ちょっとiPadProのお絵かき性能をなめていたかもしれない(iPadPro使用感レビュー)

「なんで夏休みすぐ死んでしまうん?」
楽しかった夏休みも終わってしまって意気消沈しています、子猫2000です。
社会人も1ヶ月くらい休めないですかね?……あ、世の中機能しなくなりますね。無理ですね、はい。

iPad Proを使ってみたところ想像以上の使いやすさだったので、自分用の覚書も兼ねて記事に書いておきます。

私がiPad Proでお絵かきをするまでの経緯

最近絵描き界隈で「iPad Proがお絵かきツールとして凄い」という話をよく聞きますが、私は板タブ派のためあまり気にしていませんでした。「あーすごいのねー、そうだね~液晶タブレットみたいなもんだもんね~」程度の反応です。はい、全く興味なかったです。
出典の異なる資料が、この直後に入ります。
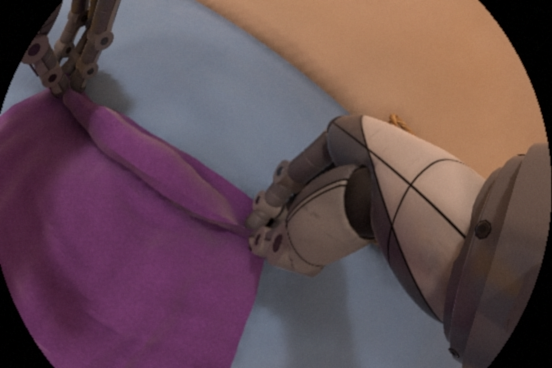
なぜこんな反応なのかというと、液晶タブレットでお絵かきしたときに「なんだこんなものか」となってしまったという部分が大きいです。確かにペンを直接画面に向けて絵を描けるというのはメリットでしたが、紙に描くのと同等の感覚かと言われると疑問が残ったためです。個人的に気になったのは視差(と、お値段)でした。
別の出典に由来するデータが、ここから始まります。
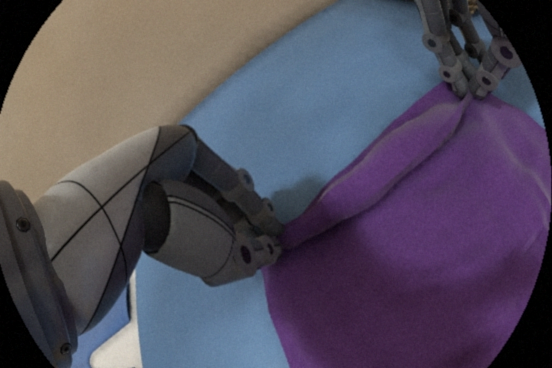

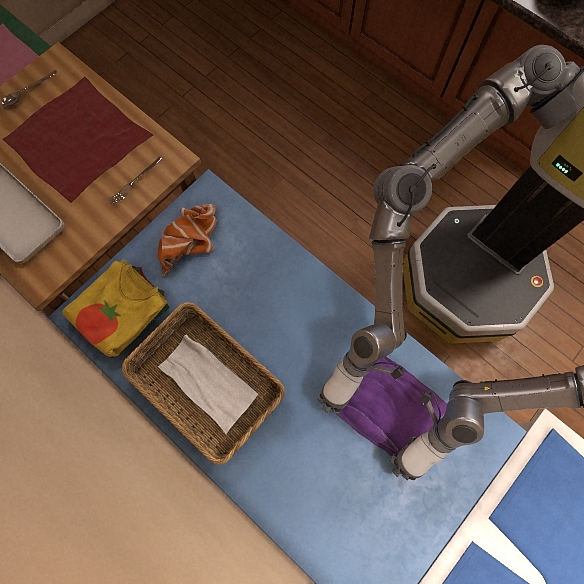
液晶タブレットというと、「紙に絵を描くのと同等にデジタルで描けるもの」というイメージで定着していますが、実際に使用してみると幾つかの点で違いを実感します。
私の場合は視差が最大の違いでした。

液晶タブレットを触ったことの無い方のために説明すると、液晶タブレットの画面描画が行われるスクリーンと、実際の画面の表面には距離があります。これが原因になって、ペン先とカーソル位置にズレが生じます。これを視差と呼んでいます。人によっては気にならないようですが、私の場合「ん???」と気になってしまいました。
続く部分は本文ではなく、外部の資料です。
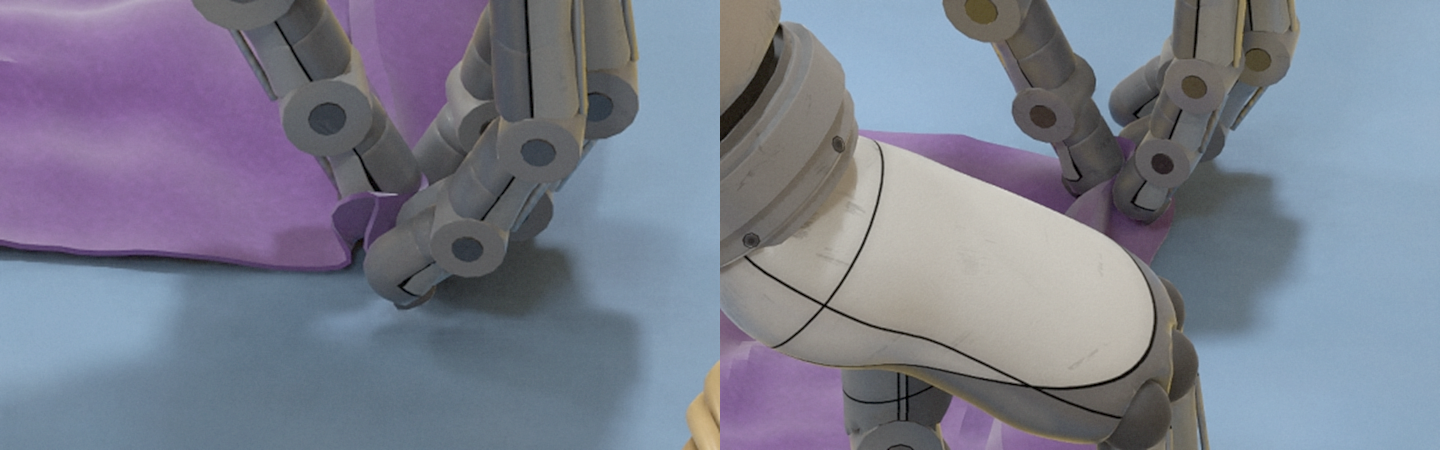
これが安い買い物だったら我慢したかもしれませんが、液晶タブレットは高額です。wacom製だと安いものでも10万円台前半からです。「このお値段を払って変な我慢をするのもなぁー」という気持ちと、「正直実際に使ってみて液晶タブレットに絶大なメリットを感じなかったなぁー」という気持ちから、私は現在”intuos pro”というwacom製の上位版板タブを愛用しています。”intuos pro”については、板タブにも慣れたことから思い通りに線も引けるし、以前使用していたエントリーモデルの板タブとペンの種類や筆圧感度の違いを実感できるため、十分に満足しています。


私が愛用中の板タブはコレです。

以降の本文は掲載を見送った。